Though other princely states also signed similar covenants, given the prevailing state of hostilities with Pakistan, the situation in J&K was fraught with complexity. That is why a special mechanism was adopted by the Constituent Assembly on October 17, 1949, in the form of Article 370 to cement the relationship between the Indian Union and Jammu & Kashmir to move it beyond the Instrument of Accession.

Article 370 became all the more germane, for, on November 26, 1949, Rajpramukhs of all the other Princely States that had acceded to the Union of India signed and adopted the Constitution in its entirety, except the Maharaja of Jammu and Kashmir. 

To make J&K’s integration with India permanent, an elected Constituent Assembly was convened on October 31, 1951. It remained in session till November 17, 1956 wherein it adopted a Constitution that came into force on November 26, 1957. Article 3 of the said Constitution integrated the state inalienably into India by stating that J&K shall be an integral part of India. 

Now, with the government having bifurcated the state into two, what happens to the Constitution of the undivided state of J&K? For, no one can abrogate that Constitution and it has no self-destruct provision in its 12 Parts and 147 Articles. Even the Parliament cannot rescind it, for it has been framed by an elected Constituent Assembly much like the Indian Constitution itself. If one was to argue that with the bifurcation, the Constitution has become a dead letter, it can equally be argued that then the relationship between India and J&K is now back to the terms of the Instrument of Accession, dehors the constitutional sophistry of 2019. 

The Political Grey: Going all the way back to 1947, there is a sizeable section of people in Kashmir which has rooted for autonomy, self-rule, independence and merger with Pakistan. All these four strains are present in the body politic of Kashmir. They are intertwined and overlap and, therefore, the slogan of azadi means different things to different people. However, there are also the standard-bearers of the Indian Union in the vale of Kashmir, namely the National Conference and the Indian National Congress, stretching back, again, to Independence. Over a period of time, various other political outfits, like the People’s Democratic Party (PDP), founded in 1999, also joined this endeavour.
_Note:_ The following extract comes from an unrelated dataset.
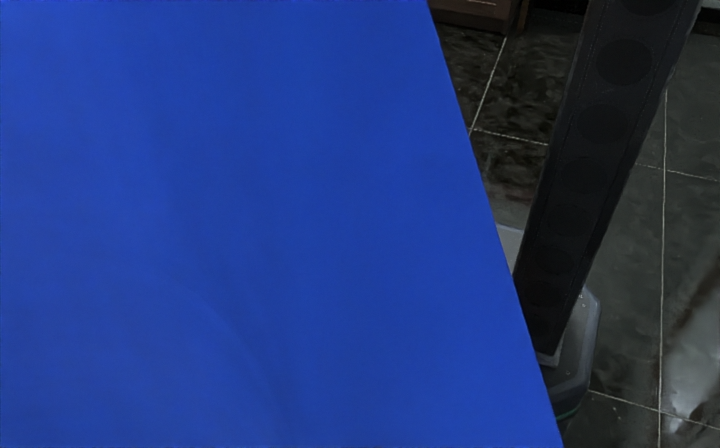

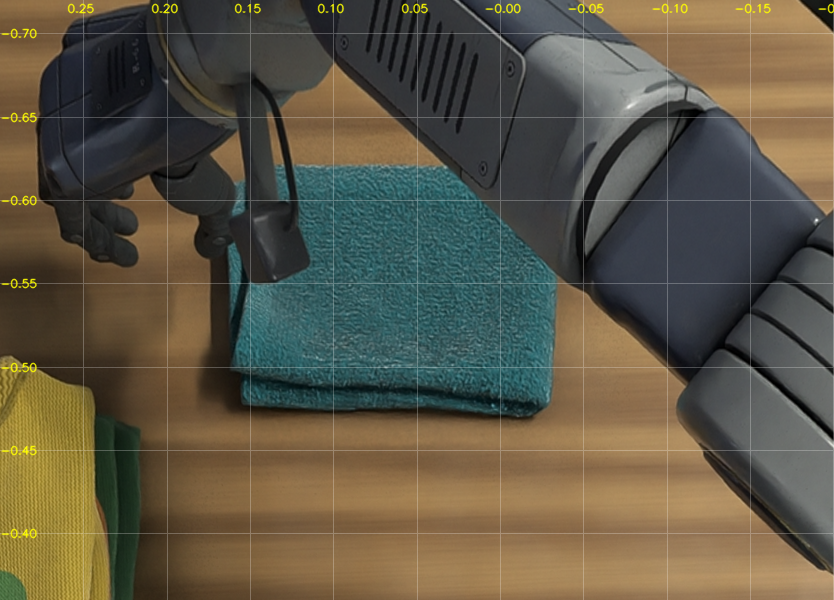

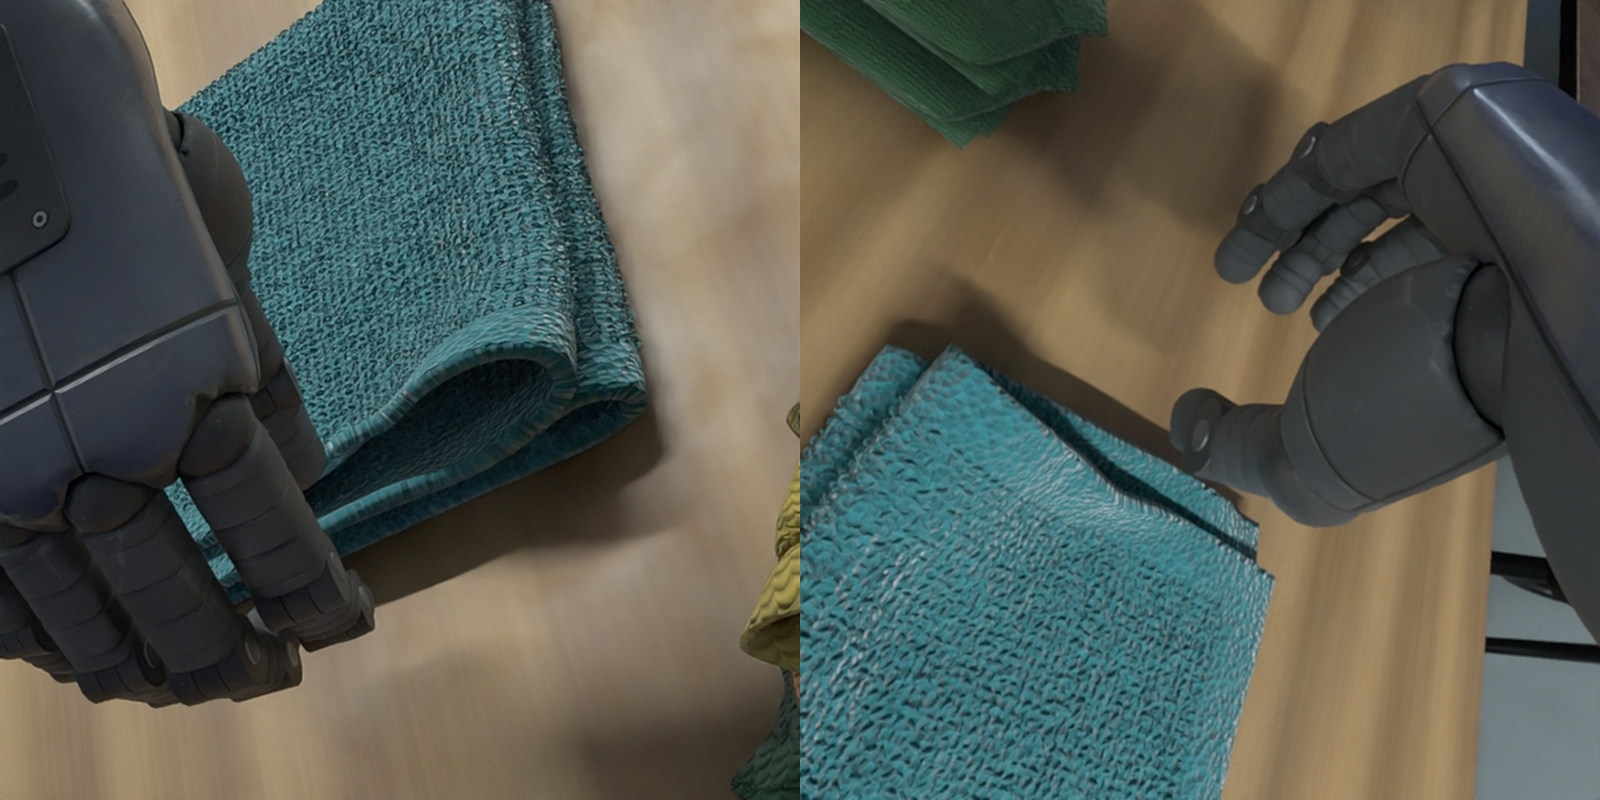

After the last round of intense militant activity in the mid-90s that saw the killings of leaders and cadres of mainstream political parties, they still persevered and between 1996 and 2019, over four Assembly elections and seven Parliament elections reaffirmed their faith in the Indian democratic system. The current bifurcation has completely cut the legs out from under the regional parties, namely the NC and the PDP. What was considered to be the political mainstream in Kashmir has effectively disappeared. It is ironical that three former Chief Ministers of J&K — Farooq Abdullah, Omar Abdullah and Mehbooba Mufti, till recently an ally of the BJP — and their families are in incarceration. The repercussions of the negation of the political mainstream would be grave in the years to come

The Security Grey: It is a well-known security canon that if a militant movement has popular people’s support, it is near impossible to contain it, much less neutralise it. The most contemporary Counter-Insurgency Manual authored by General David Petraeus in 2006 and applied in Iraq and later Afghanistan is premised upon certain fundamental principles that go to the heart of COIN (counter-insurgency) operations. Simply translated, it means winning the hearts and minds of the people. If you fail to drive a wedge between the populace and the insurgent, the insurrectionary would win. In the long war against militancy in Punjab, the inflection point came when a popular government, even on a thin electoral base, was restored in 1992. Currently also, the government is negotiating to end the decades old insurgency with the Nagas underground. It is obtuseness to remove the political buffer between Delhi and Srinagar and administer Kashmir from New Delhi. 

The Strategic Grey: Pakistan is back in the game not only in Kashmir, but also the region. The US needs Pakistan ever more if the US-Taliban deal has to succeed. Moreover, the Iranian issue is back on the front-burner. Pakistan will have a role to play in the US scheme of things. Whatever militant capacity the US-Taliban deal would free up will all come to Kashmir. Then, there is always the ISIS to fill in the vacuum if the demobilised Afghan fighters are unwilling to become guns for the Pakistani deep state. The government needed to apply the healing touch, rather than alienate them at this juncture.

The International Grey: India’s whole case for the return of Pakistan-occupied Kashmir and the Northern Territories rests on the Instrument of Accession, an Article of the Jammu and Kashmir Constitution and the two resolutions of Parliament. Article 4 of the J&K Constitution states: “The territory of the State shall comprise all the territories which on the fifteenth day of August, 1947, were under the sovereignty or suzerainty of the Ruler of the State.” The two resolutions of 1994 and 2012 state that the only unfinished business of Partition are those parts of J&K illegally occupied by Pakistan and ceded to China. With the dismemberment of the original state of J&K, that claim becomes a non sequitur. For, in both bilateral and multilateral negotiations, India would not be able to say that we are wanting control over the original state of J&K as acceded to India on October 27, 1947, by Maharaja Hari Singh, for that state no longer exists. This unravelling of J&K has weakened our case in the chanceries and conference rooms of the world.

That is why I told the Home Minister in the Lok Sabha on August 6 that between black and white, there are fifty shades of grey in Jammu & Kashmir.